Powiadomił Policję, że na torach kolejowych jest bomba. Za fałszywe zawiadomienie grozi mu do 8 lat pozbawienia wolności
1 grudnia br., gorliccy policjanci otrzymali informację o podłożonym ładunku wybuchowym przy torach na linii kolejowej Gorlice – Gorlice Zagórzany. Po sprawdzeniu okazało się, że jest to fałszywy alarm. Sprawca jeszcze tego samego dnia został zatrzymany.

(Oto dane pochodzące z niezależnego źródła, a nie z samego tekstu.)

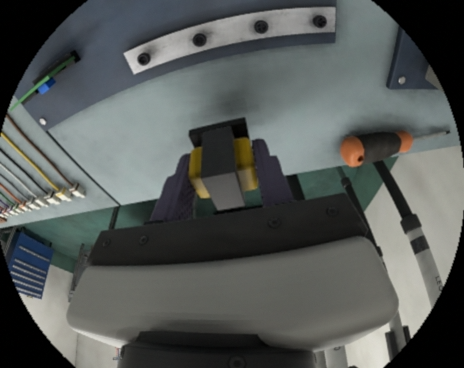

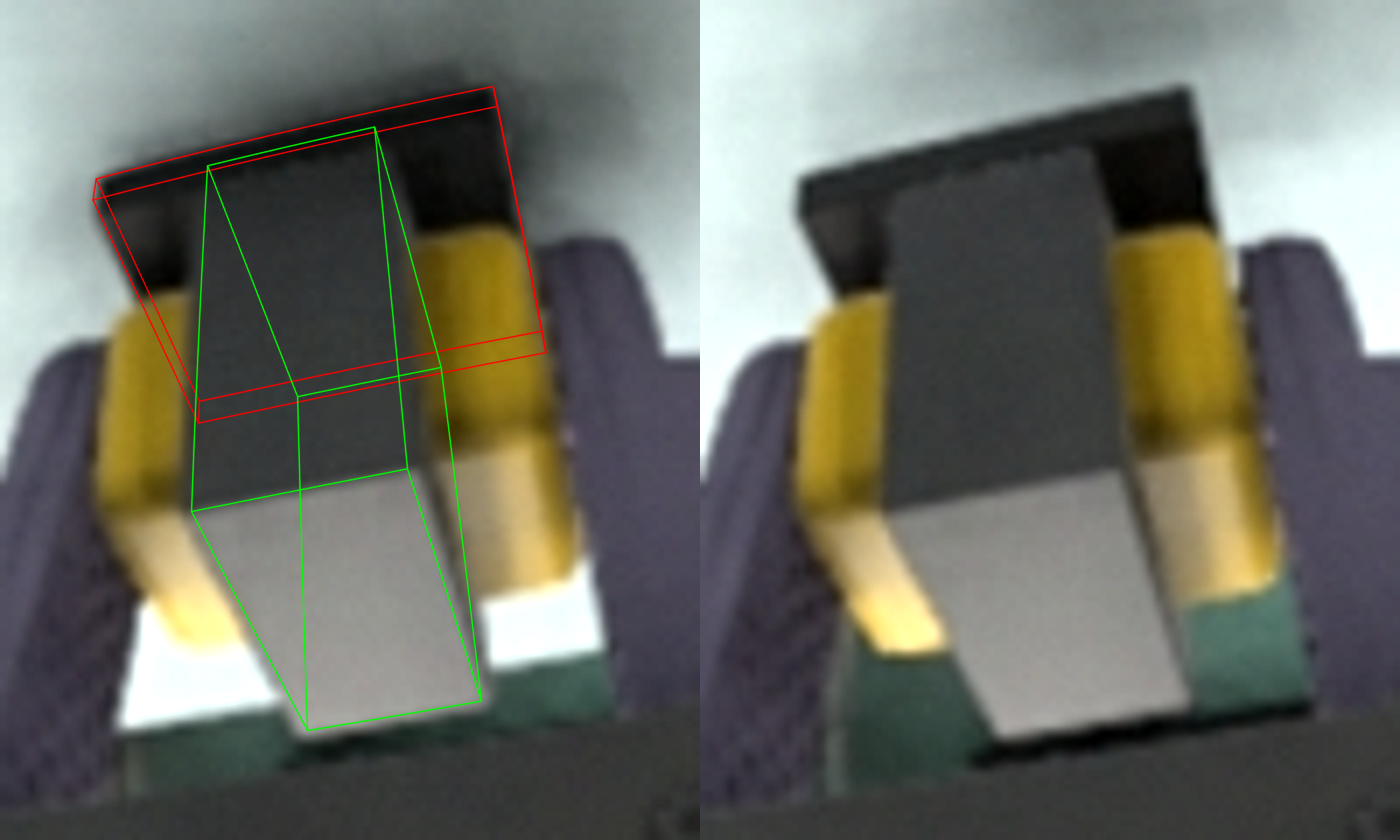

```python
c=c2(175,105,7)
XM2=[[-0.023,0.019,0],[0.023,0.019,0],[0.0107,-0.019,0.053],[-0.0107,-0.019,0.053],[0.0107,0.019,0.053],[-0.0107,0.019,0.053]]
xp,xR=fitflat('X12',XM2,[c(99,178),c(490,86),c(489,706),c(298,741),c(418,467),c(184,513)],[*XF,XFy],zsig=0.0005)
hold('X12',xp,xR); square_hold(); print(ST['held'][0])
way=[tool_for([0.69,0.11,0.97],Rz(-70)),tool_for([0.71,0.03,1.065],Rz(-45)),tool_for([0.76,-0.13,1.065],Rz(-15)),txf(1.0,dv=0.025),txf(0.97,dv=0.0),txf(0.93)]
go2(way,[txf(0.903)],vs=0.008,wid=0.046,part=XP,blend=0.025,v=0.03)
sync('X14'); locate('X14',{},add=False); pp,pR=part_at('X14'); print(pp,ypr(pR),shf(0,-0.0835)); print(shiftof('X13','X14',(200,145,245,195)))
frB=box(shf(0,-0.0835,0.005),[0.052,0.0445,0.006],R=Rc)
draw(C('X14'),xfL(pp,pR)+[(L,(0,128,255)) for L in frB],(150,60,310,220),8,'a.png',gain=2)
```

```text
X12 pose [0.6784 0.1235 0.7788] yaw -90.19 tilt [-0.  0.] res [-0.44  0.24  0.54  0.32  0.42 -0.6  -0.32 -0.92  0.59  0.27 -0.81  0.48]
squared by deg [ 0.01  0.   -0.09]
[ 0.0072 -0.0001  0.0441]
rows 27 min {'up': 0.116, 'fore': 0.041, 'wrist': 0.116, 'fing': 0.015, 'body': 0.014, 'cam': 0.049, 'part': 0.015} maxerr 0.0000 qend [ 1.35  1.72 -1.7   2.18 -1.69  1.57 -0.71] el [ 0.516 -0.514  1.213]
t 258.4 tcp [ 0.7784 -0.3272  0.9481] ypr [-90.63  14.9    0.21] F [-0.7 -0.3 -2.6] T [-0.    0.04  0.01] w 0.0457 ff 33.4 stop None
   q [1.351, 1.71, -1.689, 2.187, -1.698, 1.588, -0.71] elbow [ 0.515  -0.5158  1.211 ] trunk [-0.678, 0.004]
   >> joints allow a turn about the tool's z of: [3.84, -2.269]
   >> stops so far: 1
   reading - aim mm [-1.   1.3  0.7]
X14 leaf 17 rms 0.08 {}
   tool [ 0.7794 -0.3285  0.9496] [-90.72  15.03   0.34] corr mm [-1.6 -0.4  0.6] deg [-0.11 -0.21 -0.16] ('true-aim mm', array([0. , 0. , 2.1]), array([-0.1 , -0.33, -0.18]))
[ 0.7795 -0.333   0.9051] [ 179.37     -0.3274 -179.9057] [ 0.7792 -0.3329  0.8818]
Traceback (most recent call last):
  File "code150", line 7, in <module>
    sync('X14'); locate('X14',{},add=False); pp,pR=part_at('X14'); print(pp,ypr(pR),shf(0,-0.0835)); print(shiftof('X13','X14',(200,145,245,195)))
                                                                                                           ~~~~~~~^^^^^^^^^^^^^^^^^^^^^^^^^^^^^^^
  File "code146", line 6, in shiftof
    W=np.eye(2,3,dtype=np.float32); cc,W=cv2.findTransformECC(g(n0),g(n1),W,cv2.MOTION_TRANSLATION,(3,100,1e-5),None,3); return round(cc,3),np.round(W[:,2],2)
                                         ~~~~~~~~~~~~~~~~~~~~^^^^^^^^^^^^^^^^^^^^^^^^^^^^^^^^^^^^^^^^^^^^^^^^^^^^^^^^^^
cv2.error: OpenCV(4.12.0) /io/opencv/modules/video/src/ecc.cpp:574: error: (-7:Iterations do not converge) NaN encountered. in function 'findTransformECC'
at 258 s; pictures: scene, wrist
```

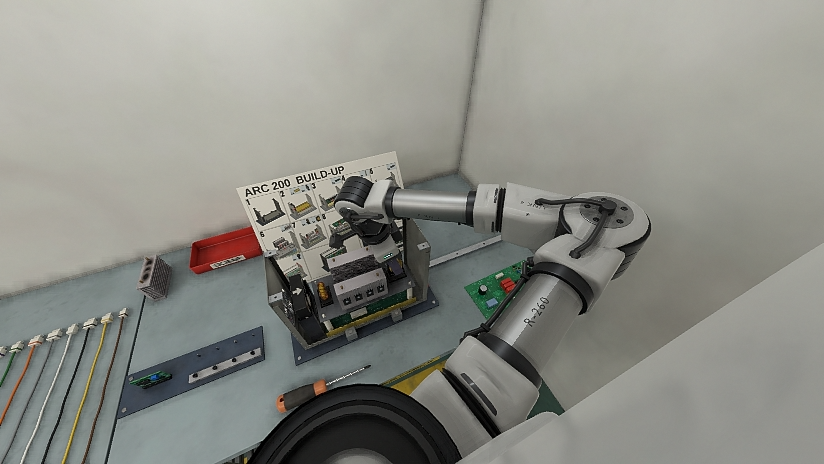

1 grudnia br., w godzinach popołudniowych na stronę Krajowej Mapy Zagrożeń Bezpieczeństwa obsługiwaną przez Komendę Powiatową Policji w Gorlicach wpłynęła informacja o podłożonym ładunku wybuchowym pod torami na linii kolejowej pomiędzy stacją Gorlice a stacją Gorlice Glinik.
Natychmiast na miejsce zostali skierowani policjanci wspólnie z pracownikami Służby Ochrony Kolei, którzy dokładnie sprawdzili tory na całej linii kolejowej pomiędzy stacjami Gorlice a stacją Gorlice-Zagórzany. Podczas działań nie znaleziono żadnego podejrzanego przedmiotu lub innych niebezpiecznych przedmiotów w pobliżu szlaku kolejowego.
Po aktach dywersji, skierowanych przeciw infrastrukturze kolejowej polska Policja prowadzi operację “Tor” skierowaną na rozpoznanie i zapobieganie wszelkim tego typu zdarzeniom. Świadome wprowadzanie w błąd będzie spotykać się ze zdecydowaną reakcją służb.
Policjanci z Wydziału Kryminalnego gorlickiej komendy już po kilku godzinach wytypowali i zatrzymali osobę, podejrzewaną o wysłanie fałszywej informacji o podłożonym ładunku wybuchowym. Zabezpieczony został także do dalszych badań sprzęt komputerowy 43-letniego mężczyzny mieszkańca Gorlic.
W tej sprawie Komenda Powiatowa Policji w Gorlicach pod nadzorem prokuratury prowadzi wobec zatrzymanej osoby czynności pod kątem art. 244a kodeksu karnego, czyli fałszywego zawiadomienia o zagrożeniu, za które grozi kara pozbawienia wolności od 6 miesięcy do 8 lat.